Мы играли, и старик рассказывал…
— Ах, про Георга. Разве вы ничего о нем не слышали? Только то, что я однажды?.. Ну не напрасно существует сентенция — несть пророка в своем отечестве… Что он был за человек? С самого начала не такой, как другие. Он был еще в материнском лоне, едва зачатый, когда в Пярну от чумы умер наш отец. Я был шестилетним и совсем не глупым мальчиком. Но через семь или восемь лет он во многом меня обогнал. В устном счете. И вообще в способности запоминать всякие мелочи. Я, знаете ли, привык к тому, что его считали умнее меня. И что мы с матерью ради того, чтобы он получил образование, ну не то чтобы голодали, но все же… Сперва он учился в Таллине, потом в Халле, позже в Йене…
— И в Йене? В какие годы?
— В тридцатые. Изучал математику. И все естественные науки, вместе взятые. Оттуда он приехал в Петербург. И поступил в качестве гувернера в семью графа Остермана. К двум его мальчишкам. К тому времени граф уже был самым влиятельным человеком в империи. В его доме брат, разумеется, завел важные знакомства и прочее. Вы же знаете, при самом блестящем уме и самом большом трудолюбии у нас в стране, а может, и повсюду нужны связи. К своему счастью, Георг ушел из графского дома в самое время. За полгода до того как графа отправили в Сибирь, Георгу предложили должность в Академии. Сперва — студента. Но спустя шесть или семь лет он был уже полным академиком.
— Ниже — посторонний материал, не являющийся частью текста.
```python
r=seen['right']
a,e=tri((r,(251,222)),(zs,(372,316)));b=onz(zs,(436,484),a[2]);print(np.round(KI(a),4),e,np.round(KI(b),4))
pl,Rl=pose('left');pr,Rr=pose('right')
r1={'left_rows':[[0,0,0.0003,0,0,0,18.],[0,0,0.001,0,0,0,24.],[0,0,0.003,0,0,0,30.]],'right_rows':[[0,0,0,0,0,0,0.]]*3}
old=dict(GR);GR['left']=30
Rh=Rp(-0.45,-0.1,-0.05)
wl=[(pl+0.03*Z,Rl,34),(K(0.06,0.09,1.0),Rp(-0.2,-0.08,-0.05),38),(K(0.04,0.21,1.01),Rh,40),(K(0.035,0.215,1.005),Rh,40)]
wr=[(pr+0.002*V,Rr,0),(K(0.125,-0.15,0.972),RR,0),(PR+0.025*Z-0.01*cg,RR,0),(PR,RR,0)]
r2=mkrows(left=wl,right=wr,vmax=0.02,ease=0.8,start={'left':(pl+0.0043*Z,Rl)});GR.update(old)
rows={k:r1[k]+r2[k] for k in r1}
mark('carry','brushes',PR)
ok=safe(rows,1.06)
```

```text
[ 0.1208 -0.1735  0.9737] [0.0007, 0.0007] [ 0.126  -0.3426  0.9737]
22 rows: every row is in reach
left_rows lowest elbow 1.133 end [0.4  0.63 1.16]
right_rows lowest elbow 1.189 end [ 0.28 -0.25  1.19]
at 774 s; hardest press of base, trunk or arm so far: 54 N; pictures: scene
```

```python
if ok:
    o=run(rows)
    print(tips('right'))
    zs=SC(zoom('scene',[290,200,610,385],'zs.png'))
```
Чего только он не строил и не изучал. Машину для молотьбы, окаменевших животных, янтарь, теплоту, испарение, минералы, насосы — ну как и подобает настоящему физику. Затем электричество. Вот тут он будто бы даже открыл какой-то общий закон. Закон Рихмана. Признаюсь, я не знаю, в чем его суть. Но вы же понимаете: если все электричество на свете подвластно этому закону, так, значит, это большое дело. А тут один американец, по фамилии Франклин, напечатал что-то про молнию. Георг прочитал это в Петербурге. И стал изучать дальше. Все с тем же, ну, скажем, фанатизмом, с каким он занимался всем. С точки зрения такого, как я, философа, как-то это по-детски, согласитесь, даже немного смешно. Но человеку, который стремится что-то открыть, необходимо. Увы, Георгу захотелось изучить молнию. Вместе со своим другом, неким Ломоносовым, Георг установил у себя на крыше железный стержень с разветвлениями, провод от него протянул в комнату и конец прикрепил к какому-то приспособлению со стрелкой. Когда на небе появлялись грозовые тучи, стрелка показывала, на сколько возросло или сократилось в воздухе количество электричества. И тому подобное… Мир еще не знал подобного аппарата. Это был первый. Электрометр Рихмана. Однажды во время заседания в Академии Георг увидел в окно, что над Невой стали клубиться грозовые тучи. Он побежал домой, чтобы взглянуть на свое устройство. И устанавливал стрелку в тот момент, когда молния ударила в его стержень. И он, убитый молнией, упал на каменный пол. Выпьем в память о нем.